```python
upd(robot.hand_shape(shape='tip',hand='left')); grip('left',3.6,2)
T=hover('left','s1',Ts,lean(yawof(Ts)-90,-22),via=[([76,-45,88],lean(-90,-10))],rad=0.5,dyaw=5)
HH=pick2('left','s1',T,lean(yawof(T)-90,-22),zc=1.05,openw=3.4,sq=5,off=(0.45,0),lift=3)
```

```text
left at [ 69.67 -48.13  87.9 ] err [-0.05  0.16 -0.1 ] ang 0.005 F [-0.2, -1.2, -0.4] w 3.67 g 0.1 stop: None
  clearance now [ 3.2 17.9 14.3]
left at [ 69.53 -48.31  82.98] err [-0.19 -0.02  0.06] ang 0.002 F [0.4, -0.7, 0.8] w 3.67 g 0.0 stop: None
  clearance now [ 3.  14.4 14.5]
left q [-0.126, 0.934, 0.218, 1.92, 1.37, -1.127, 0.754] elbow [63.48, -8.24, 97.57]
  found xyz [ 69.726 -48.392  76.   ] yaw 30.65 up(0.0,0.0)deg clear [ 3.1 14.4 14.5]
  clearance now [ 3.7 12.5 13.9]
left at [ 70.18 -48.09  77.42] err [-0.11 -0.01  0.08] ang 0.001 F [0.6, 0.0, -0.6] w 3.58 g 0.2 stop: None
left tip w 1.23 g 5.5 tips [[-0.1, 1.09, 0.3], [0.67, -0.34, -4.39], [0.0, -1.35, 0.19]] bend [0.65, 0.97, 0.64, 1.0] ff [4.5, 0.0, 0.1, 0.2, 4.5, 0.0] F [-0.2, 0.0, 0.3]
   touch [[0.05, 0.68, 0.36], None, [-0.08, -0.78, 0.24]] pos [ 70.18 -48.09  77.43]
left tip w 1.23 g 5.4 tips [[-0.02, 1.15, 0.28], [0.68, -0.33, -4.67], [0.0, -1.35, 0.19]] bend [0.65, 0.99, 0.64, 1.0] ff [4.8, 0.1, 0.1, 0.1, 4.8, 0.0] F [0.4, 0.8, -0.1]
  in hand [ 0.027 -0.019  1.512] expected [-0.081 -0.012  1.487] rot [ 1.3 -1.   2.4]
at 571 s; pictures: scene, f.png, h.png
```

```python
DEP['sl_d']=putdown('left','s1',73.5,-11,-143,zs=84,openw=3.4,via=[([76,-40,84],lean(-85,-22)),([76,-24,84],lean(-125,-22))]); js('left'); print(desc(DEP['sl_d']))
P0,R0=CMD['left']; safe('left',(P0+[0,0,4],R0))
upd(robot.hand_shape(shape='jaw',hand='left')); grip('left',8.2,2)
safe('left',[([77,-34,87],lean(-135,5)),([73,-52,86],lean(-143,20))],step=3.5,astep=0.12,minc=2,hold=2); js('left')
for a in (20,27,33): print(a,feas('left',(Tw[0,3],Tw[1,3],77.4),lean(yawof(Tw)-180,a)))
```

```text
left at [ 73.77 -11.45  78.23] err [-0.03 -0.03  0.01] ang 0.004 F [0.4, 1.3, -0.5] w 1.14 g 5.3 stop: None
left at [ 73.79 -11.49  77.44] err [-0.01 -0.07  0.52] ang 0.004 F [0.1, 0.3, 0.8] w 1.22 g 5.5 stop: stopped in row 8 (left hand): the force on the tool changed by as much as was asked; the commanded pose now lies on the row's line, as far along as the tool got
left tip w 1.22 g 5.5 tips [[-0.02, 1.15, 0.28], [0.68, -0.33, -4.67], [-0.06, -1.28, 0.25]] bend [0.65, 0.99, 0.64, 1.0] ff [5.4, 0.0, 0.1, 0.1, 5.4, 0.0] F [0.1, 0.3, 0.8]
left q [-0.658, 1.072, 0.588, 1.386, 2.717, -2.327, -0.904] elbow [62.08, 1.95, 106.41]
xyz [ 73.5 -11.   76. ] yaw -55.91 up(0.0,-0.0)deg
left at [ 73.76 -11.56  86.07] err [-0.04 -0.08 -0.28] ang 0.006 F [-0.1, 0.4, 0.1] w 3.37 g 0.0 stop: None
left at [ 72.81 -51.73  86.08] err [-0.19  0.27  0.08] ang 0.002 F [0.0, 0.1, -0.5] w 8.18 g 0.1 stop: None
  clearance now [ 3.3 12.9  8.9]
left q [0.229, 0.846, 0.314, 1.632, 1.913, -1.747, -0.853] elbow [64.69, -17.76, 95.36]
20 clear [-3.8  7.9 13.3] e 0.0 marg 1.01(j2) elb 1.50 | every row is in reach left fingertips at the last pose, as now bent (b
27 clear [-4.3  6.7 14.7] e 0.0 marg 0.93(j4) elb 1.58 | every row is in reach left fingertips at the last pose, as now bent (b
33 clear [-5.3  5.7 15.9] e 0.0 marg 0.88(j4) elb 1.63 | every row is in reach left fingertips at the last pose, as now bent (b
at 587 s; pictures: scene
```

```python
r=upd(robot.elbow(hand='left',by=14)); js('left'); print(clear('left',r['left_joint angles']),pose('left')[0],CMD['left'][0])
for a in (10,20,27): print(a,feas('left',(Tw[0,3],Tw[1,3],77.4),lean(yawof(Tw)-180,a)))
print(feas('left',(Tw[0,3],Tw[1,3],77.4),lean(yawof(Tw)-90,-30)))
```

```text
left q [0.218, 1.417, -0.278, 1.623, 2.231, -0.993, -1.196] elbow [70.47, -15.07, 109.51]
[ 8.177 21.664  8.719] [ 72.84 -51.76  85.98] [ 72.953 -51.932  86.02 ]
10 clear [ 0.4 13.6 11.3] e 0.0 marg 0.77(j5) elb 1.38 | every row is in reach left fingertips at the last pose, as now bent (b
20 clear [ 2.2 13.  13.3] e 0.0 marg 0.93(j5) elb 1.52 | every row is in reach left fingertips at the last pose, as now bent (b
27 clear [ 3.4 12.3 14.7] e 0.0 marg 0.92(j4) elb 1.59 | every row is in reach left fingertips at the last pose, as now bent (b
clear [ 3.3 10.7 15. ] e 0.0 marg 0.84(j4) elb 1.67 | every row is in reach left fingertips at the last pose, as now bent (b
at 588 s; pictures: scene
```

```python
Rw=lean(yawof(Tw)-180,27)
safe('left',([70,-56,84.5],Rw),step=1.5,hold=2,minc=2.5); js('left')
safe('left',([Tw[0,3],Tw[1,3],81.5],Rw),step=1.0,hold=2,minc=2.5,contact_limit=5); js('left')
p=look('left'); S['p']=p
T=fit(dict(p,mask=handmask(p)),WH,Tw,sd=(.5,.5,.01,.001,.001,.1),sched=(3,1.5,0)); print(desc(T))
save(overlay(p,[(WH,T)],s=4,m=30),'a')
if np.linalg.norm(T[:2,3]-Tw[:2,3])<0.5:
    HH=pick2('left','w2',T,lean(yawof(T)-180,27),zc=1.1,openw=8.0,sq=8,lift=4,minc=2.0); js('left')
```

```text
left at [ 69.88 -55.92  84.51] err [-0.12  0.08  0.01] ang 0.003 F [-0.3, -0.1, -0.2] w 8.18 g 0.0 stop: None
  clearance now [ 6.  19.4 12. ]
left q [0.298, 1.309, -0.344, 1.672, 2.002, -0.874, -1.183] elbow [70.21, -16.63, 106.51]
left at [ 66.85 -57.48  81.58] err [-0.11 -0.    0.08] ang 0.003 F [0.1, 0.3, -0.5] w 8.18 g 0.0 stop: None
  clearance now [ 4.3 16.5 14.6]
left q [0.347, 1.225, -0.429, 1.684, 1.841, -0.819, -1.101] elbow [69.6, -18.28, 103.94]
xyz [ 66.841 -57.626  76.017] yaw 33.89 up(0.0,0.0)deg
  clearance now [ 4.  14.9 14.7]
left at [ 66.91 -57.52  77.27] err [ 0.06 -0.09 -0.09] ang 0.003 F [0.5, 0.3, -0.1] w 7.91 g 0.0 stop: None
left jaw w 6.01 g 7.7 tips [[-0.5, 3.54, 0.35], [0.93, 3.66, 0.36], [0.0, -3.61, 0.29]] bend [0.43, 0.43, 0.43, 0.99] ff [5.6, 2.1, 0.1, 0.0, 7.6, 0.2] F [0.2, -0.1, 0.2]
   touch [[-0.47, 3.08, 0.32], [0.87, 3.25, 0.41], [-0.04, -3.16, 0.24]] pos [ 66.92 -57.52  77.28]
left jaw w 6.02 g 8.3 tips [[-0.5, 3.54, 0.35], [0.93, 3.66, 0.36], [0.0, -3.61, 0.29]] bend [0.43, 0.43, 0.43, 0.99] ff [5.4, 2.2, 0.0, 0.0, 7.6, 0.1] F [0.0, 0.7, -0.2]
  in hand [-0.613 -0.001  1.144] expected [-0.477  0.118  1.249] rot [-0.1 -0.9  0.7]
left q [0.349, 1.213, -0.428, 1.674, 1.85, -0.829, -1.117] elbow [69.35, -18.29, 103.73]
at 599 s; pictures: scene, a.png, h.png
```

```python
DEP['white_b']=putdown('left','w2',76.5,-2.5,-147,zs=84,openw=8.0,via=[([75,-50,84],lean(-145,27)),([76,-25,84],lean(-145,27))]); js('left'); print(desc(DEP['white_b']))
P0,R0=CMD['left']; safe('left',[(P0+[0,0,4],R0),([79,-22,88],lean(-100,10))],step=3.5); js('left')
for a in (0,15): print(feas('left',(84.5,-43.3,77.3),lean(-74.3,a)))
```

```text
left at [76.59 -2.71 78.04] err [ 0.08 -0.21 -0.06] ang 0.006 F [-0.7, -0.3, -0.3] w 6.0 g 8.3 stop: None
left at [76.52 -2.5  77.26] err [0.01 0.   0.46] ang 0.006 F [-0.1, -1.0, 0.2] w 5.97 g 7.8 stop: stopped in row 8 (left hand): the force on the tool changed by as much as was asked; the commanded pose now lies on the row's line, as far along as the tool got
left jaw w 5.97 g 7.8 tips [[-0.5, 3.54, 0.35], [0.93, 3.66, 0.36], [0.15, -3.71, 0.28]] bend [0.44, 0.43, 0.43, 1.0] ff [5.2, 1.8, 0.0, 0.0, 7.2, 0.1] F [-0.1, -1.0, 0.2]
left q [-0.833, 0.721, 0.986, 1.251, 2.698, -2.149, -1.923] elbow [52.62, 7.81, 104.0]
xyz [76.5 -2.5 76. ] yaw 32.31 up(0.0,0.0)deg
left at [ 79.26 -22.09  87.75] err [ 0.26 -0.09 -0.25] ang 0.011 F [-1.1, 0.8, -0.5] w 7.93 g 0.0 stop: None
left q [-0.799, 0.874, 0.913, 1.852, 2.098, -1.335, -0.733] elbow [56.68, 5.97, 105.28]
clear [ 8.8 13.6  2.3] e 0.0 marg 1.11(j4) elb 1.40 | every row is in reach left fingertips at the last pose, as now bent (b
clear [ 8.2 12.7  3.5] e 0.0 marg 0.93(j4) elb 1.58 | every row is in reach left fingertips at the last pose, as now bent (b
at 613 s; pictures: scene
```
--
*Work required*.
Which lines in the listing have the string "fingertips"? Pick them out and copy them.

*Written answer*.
20 clear [-3.8  7.9 13.3] e 0.0 marg 1.01(j2) elb 1.50 | every row is in reach left fingertips at the last pose, as now bent (b
27 clear [-4.3  6.7 14.7] e 0.0 marg 0.93(j4) elb 1.58 | every row is in reach left fingertips at the last pose, as now bent (b
33 clear [-5.3  5.7 15.9] e 0.0 marg 0.88(j4) elb 1.63 | every row is in reach left fingertips at the last pose, as now bent (b
10 clear [ 0.4 13.6 11.3] e 0.0 marg 0.77(j5) elb 1.38 | every row is in reach left fingertips at the last pose, as now bent (b
20 clear [ 2.2 13.  13.3] e 0.0 marg 0.93(j5) elb 1.52 | every row is in reach left fingertips at the last pose, as now bent (b
27 clear [ 3.4 12.3 14.7] e 0.0 marg 0.92(j4) elb 1.59 | every row is in reach left fingertips at the last pose, as now bent (b
clear [ 3.3 10.7 15. ] e 0.0 marg 0.84(j4) elb 1.67 | every row is in reach left fingertips at the last pose, as now bent (b
clear [ 8.8 13.6  2.3] e 0.0 marg 1.11(j4) elb 1.40 | every row is in reach left fingertips at the last pose, as now bent (b
clear [ 8.2 12.7  3.5] e 0.0 marg 0.93(j4) elb 1.58 | every row is in reach left fingertips at the last pose, as now bent (b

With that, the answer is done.